O palco e o mundo


Eu, Pádua Fernandes, dei o título de meu primeiro livro a este blogue porque bem representa os temas sobre que pretendo escrever: assuntos da ordem do palco e da ordem do mundo, bem como aqueles que abrem as fronteiras. Como escreveu Murilo Mendes, de um lado temos "as ruas gritando de luzes e movimentos" e, de outro, "as colunas da ordem e da desordem".

sexta-feira, 17 de dezembro de 2010

Lançamento: "Cidadão do mundo" de Tucci Carneiro


Como é sabido, Maria Luiza Tucci Carneiro é um dos maiores historiadores brasileiros. Eu o sabia pelos livros, até que a conheci e pude verificar na prática a sua imensa capacidade de trabalho: atualmente coordena o PROIN (Projeto Integrado Universidade de São Paulo/ Arquivo Público do Estado de São Paulo) e continua com suas linhas de pesquisa e a orientação de diversos pesquisadores.
Ela é um dos principais nomes que estudam o antissemitismo no Brasil.
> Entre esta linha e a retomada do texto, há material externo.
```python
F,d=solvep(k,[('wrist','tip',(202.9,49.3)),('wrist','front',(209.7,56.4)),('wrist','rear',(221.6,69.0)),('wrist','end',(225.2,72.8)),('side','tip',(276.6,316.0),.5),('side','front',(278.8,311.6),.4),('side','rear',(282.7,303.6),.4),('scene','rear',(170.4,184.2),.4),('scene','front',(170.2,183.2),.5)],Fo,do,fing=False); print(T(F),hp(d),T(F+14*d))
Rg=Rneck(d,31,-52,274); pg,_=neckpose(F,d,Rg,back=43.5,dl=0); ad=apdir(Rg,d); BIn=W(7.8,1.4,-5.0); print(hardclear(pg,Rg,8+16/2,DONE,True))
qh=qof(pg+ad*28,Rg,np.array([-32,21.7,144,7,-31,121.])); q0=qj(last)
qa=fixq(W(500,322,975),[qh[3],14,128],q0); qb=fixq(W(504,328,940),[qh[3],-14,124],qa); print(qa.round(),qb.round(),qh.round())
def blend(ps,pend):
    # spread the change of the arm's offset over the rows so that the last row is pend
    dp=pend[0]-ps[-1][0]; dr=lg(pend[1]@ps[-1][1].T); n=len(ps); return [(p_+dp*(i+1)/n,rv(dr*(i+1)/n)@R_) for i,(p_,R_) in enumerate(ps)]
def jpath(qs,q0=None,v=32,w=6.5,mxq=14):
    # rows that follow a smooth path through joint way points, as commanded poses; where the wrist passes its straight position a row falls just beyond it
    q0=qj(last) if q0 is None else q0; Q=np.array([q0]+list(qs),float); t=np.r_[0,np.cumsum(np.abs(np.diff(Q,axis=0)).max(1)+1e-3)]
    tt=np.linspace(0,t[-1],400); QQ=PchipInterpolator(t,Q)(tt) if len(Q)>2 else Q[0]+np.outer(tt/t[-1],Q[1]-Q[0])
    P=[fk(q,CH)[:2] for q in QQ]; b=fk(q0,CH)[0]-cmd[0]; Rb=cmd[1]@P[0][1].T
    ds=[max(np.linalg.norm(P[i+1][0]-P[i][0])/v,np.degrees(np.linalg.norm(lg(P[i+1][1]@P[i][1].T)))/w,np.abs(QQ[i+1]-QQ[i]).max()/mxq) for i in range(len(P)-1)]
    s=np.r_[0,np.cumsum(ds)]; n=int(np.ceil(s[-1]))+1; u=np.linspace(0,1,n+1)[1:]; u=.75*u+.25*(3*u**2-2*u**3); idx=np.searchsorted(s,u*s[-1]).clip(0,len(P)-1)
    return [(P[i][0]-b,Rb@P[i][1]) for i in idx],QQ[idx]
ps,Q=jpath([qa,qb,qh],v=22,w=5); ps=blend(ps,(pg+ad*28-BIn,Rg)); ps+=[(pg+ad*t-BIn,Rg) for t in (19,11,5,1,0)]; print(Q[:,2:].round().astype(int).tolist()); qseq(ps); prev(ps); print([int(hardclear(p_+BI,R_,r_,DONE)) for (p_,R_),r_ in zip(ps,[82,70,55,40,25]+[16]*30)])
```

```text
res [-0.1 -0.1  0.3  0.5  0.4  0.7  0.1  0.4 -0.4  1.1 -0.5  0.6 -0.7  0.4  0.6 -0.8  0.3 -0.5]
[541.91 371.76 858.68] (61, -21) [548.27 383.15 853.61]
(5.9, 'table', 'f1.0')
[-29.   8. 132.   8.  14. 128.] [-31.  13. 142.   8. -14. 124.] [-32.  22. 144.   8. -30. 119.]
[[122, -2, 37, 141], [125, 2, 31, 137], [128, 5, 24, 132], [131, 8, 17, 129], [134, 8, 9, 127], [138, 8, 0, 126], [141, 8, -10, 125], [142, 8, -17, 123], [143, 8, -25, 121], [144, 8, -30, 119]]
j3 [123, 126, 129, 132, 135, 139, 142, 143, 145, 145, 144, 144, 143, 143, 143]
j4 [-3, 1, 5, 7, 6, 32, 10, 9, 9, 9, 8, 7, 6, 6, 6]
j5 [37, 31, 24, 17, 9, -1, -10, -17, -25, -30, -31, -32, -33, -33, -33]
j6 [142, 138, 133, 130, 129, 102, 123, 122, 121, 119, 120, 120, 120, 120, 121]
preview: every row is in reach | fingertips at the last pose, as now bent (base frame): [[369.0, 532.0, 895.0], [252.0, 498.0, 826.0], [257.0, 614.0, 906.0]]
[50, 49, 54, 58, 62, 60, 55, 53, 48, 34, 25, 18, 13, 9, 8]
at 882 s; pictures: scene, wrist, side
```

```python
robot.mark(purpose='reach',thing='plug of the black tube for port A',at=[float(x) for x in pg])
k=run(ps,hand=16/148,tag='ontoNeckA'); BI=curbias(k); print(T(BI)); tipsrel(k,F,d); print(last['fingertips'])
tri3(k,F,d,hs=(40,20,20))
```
Na sua tese O anti-semitismo na Era Vargas (na ortografia antiga), publicada pela Brasiliense, desmistificou a figura de Oswaldo Aranha, homenageado em Israel por seu empenho na criação do Estado israelense pela ONU. Durante o governo Vargas, no entanto, o Ministro impôs o cumprimento de circulares secretas que limitavam, entre outros grupos, a entrada de judeus no Brasil - e estávamos em época de guerra e genocídio na Europa.
Poucos diplomatas brasileiros reagiram às normas secretas - Souza Dantas foi uma exceção.
Em sua dissertação de mestrado, Preconceito racial em Portugal e Brasil Colônia, publicada pela Perspectiva, os tempos são outros: os do Império Português e do Brasil Colônia. Épocas de leis de pureza de sangue e de perseguições e discriminação contra os judeus e os cristãos-novos, bem como outras pessoas consideradas de "menos qualidade", como os mulatos.
Outra de suas obras dedicadas à memória política brasileira, que organizou com Boris Kossoy, A imprensa confiscada pelo DEOPS: 1924-1954 foi publicada pela Ateliê, pela Imprensa Oficial do Estado de São Paulo e pelo Arquivo Público do Estado. O livro dedica-se à imprensa política confiscada, censurada nesse período. Em geral, são jornais de combate, de várias ideologias: comunistas, anarquistas, judaicos, de imigrantes etc. Trata-se, pois da reconstituição de espaços de resistência que o Estado republicano buscou amordaçar.
O livro novo, Cidadão do mundo: O Brasil diante do Holocausto e do nazifascismo, que acabou de ser lançado no Brasil e o será proximamente em Portugal, conforme o convite reproduzido acima, trata da questão do antissemitismo no Brasil e sua continuidade após o fim do Estado Novo.
Esses livros foram baseados em pesquisa em fontes primárias no Brasil e em Portugal, como no Arquivo da Torre do Tombo. O que nos faz lembrar da necessidade de acesso aos documentos para que seja eficaz o direito á memória.
Tucci conta-nos na introdução de sua tese uma das restrições que sofreu à pesquisa. Ela já havia começado a consulta dos documentos no Arquivo Histórico do Itamarati quando, em 1984, nova direção impôs que somente a documentação ostensiva poderia ser liberada para consulta. O resultado?
[...]dois funcionários, sem qualquer formação acadêmica, selecionaram quais os documentos ostensivos e quais os confidenciais. Em seguida, as páginas proibidas foram cobertas por uma folha de papel almaço, onde um clipe prendia no seu interior o documento. E assim lacrou-se uma parte da história... (p. 22)
As autoridades sabiam o que faziam, naturalmente. E continuam a fazê-lo, como se viu recentemente no Arquivo Nacional. A articulação de memória e publicidade é necessária para uma resistência eficaz. Por esse motivo, o trabalho do historiador é essencialmente político, ele trabalha com a ressignificação do que é comum.